Triumph des Alters

Die NS-Propagandistin Leni Riefenstahl plant in ihrem Wohnort Pöcking am Starnberger See ein eigenes Museum

Seit einiger Zeit schon gehe es ihr gesundheitlich sehr schlecht, ist aus ihrem Umkreis zu hören. Und der Bunten erzählte sie selbst, sie benötige wegen ihrer starken Rückenschmerzen alle acht Stunden eine Morphiumspritze. Kein Wunder: Leni Riefenstahl ist gerade 99 geworden – und körperlich geschont hat sie sich nie. So mag man es ihr auch kaum verdenken, dass sich die alte Dame Gedanken um ihren Nachlass macht. Sie suche nach einem Ort, bestätigte ihr Assistent der Süddeutschen Zeitung, an dem sie „ihre über die ganze Welt verstreuten Fotografien und Filmdokumente versammeln und zugänglich machen“ kann. Dieser Ort soll ihr Wohnort sein: In Pöcking am Starnberger See will sie ein Grundstück kaufen. Finanziert werden soll das Unternehmen mit Hilfe einer Stiftung. Keine aussichtslose Idee: Bei Auktionen und im Handel erzielen Riefenstahls Fotos horrende Preise.

Wenn es Riefenstahl tatsächlich nur darum geht, das künstlerische Erbe verwaltet zu wissen, dann wäre allerdings eine andere Lösung viel einfacher und preiswerter: Dutzende von Filmhochschulen würden mit Sicherheit gern ihre Filme konservieren und aufarbeiten. Und in zahlreichen deutschen Museen gibt es mittlerweile auch hervorragende fotografische Sammlungen, in denen die Fotoreportagen eine Heimat fänden. Genau das aber will Leni Riefenstahl offenbar nicht.

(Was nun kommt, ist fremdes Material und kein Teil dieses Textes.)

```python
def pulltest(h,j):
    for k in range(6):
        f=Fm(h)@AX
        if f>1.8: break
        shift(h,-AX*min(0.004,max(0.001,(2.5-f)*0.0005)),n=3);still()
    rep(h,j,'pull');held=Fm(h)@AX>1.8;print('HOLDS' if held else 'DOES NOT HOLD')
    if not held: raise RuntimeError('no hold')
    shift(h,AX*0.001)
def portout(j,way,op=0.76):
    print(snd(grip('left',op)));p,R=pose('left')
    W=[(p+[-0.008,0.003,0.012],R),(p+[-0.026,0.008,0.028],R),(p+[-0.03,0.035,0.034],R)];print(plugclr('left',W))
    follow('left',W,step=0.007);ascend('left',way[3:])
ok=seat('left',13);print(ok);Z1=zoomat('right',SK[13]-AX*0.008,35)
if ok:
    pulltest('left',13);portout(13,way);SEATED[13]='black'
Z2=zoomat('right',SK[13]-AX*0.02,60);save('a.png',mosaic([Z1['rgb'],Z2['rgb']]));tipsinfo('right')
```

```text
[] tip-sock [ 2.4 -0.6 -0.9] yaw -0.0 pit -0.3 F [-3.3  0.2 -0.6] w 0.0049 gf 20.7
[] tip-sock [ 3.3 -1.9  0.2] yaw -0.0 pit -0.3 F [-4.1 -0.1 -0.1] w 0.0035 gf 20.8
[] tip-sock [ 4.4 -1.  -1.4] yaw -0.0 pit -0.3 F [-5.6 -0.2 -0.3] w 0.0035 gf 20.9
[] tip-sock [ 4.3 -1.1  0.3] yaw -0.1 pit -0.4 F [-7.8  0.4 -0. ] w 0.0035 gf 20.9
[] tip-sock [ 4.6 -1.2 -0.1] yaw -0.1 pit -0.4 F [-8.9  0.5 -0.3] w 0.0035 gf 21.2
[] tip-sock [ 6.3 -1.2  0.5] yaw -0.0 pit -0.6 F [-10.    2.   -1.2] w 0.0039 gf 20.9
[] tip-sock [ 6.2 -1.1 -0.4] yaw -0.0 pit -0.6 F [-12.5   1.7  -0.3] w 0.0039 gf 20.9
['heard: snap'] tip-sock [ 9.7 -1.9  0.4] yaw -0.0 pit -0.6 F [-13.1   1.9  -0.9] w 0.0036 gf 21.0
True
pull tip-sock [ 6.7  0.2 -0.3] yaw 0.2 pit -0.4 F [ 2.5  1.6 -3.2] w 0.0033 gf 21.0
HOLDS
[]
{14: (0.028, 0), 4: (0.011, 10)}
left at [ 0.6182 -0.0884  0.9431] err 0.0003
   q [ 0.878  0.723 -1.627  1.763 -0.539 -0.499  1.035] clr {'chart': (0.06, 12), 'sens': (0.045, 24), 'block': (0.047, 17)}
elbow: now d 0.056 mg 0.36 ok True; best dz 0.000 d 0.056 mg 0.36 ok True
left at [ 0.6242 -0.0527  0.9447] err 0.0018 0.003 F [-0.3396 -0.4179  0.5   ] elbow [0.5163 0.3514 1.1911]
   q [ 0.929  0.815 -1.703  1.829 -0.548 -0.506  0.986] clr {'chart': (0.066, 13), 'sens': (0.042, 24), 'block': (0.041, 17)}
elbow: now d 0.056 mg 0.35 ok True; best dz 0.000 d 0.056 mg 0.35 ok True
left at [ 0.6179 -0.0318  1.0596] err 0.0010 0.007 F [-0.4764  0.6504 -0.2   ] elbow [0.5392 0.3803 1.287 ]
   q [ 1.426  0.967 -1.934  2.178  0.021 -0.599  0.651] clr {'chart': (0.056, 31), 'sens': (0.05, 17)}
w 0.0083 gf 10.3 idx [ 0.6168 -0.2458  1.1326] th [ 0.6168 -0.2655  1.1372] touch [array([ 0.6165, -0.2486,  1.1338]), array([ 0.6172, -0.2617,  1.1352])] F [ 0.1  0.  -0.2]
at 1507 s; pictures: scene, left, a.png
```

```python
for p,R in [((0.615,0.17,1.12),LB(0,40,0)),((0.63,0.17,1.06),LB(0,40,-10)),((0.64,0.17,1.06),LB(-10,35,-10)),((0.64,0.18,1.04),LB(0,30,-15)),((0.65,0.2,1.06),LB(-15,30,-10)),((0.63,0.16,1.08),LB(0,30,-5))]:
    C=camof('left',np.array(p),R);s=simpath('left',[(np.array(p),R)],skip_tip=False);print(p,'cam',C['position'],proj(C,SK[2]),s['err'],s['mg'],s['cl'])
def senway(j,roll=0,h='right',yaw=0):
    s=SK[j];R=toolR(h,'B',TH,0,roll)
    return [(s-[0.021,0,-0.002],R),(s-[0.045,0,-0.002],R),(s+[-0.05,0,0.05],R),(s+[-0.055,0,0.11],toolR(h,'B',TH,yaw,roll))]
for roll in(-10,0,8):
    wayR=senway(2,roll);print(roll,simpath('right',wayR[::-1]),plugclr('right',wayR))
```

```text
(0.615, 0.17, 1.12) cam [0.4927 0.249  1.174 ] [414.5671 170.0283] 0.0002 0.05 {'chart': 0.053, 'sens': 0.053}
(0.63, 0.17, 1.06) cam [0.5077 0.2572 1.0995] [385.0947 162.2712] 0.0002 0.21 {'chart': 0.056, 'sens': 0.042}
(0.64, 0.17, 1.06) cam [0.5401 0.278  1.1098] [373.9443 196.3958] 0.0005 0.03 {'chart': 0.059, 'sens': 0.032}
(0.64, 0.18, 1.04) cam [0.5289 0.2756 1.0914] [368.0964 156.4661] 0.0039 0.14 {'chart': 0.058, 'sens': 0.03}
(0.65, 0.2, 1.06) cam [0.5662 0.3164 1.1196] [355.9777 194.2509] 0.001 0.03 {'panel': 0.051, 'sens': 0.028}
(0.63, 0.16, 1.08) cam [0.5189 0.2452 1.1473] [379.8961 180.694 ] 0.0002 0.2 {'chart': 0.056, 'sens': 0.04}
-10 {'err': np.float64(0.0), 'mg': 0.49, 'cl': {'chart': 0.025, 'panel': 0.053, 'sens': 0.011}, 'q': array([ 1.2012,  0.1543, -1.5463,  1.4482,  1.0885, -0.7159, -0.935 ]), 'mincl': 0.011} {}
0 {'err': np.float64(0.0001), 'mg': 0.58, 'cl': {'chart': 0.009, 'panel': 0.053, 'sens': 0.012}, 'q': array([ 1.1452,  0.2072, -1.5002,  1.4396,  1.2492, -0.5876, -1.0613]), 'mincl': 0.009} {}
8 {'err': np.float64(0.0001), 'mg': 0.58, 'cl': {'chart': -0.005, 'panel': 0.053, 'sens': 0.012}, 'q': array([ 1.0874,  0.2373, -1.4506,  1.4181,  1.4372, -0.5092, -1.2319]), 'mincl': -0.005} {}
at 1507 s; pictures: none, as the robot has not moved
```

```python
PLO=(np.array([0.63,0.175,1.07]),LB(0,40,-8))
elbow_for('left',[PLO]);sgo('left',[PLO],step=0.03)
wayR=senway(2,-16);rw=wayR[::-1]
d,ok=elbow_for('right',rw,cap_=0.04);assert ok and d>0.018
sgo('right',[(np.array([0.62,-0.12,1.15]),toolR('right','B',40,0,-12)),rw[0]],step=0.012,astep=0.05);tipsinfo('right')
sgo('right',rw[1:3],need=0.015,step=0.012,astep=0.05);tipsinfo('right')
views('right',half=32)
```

Ihr geht es schon seit langem nicht um wissenschaftliche Auseinandersetzung: Riefenstahl will auch nach ihrem Tod das behalten, was sie schon zu Lebzeiten mit geradezu starrsinniger Vehemenz verteidigt: die Interpretationshoheit über ihr Werk. Nein, sagt die Greisin noch heute in jedes ihr hingehaltene Mikrofon, sie habe sich nie von Hitler korrumpieren lassen. Sie sei immer nur Künstlerin gewesen. Und dass die Nationalsozialisten ihre Arbeit für Propagandazwecke einsetzten, habe nicht sie zu verantworten. Die Vorwürfe, sie habe für den Film „Tiefland“ persönlich KZ-Häftlinge als Statisten ausgesucht: pure Verleumdung. Die zahlreichen Privilegien, die sie zwischen 1933 und 1945 gern genoss: kein Zusammenhang zu ihren Propagandafilmen. Und vor allem – keinerlei Anerkenntnis irgendeiner persönlichen Schuld.

Diese Haltung soll nun offenbar für alle Ewigkeit in einem Museum festgeschrieben werden, in dem Mitarbeiter einer noch zu gründenden Riefenstahl-Stiftung Wandtafeln und Katalogtexte darüber verfassen, wie deren Bilder zu interpretieren seien. Hitler auf dem Reichsparteitag: vollkommen harmlos. Gestählte Körper bei den Olympischen Spielen 1936 in Berlin – vollkommen unpolitisch, wie Leni Riefenstahl zu betonen nicht müde wird. Nur um die Schönheit sei es ihr gegangen . . .

Zur Erinnerung: Nur wenige Kilometer entfernt, in Feldafing, gab es durchaus Probleme, als dort ein Museum für die expressionistischen Gemälde aus der Sammlung Buchheim gebaut werden sollte. Weil sie nicht die gestählten Körper wiedergeben, die Riefenstahl so gern fotografierte, galten diese Bilder bei den Nazis als „entartet“. Damals verhinderte die Gemeinde einen Museumsbau mit fadenscheinigen Argumenten – er kam schließlich in Bernried zustande.

Leni Riefenstahl und ihre fragwürdige Kunst scheinen diese Probleme in Bayern nicht zu haben: Sie sind offenbar willkommen. Der Bürgermeister von Pöcking hat bereits verlauten lassen, auf Anhieb habe er mit einem Riefenstahl-Museum „keine Probleme“. Wahrscheinlich wird er die erst bekommen, wenn er merkt, wen sein neues Museum vor allem anzieht: jene Ewiggestrigen nämlich, die zur deutschen Vergangenheit ein ähnlich ungebrochenes Verhältnis haben wie Leni Riefenstahl.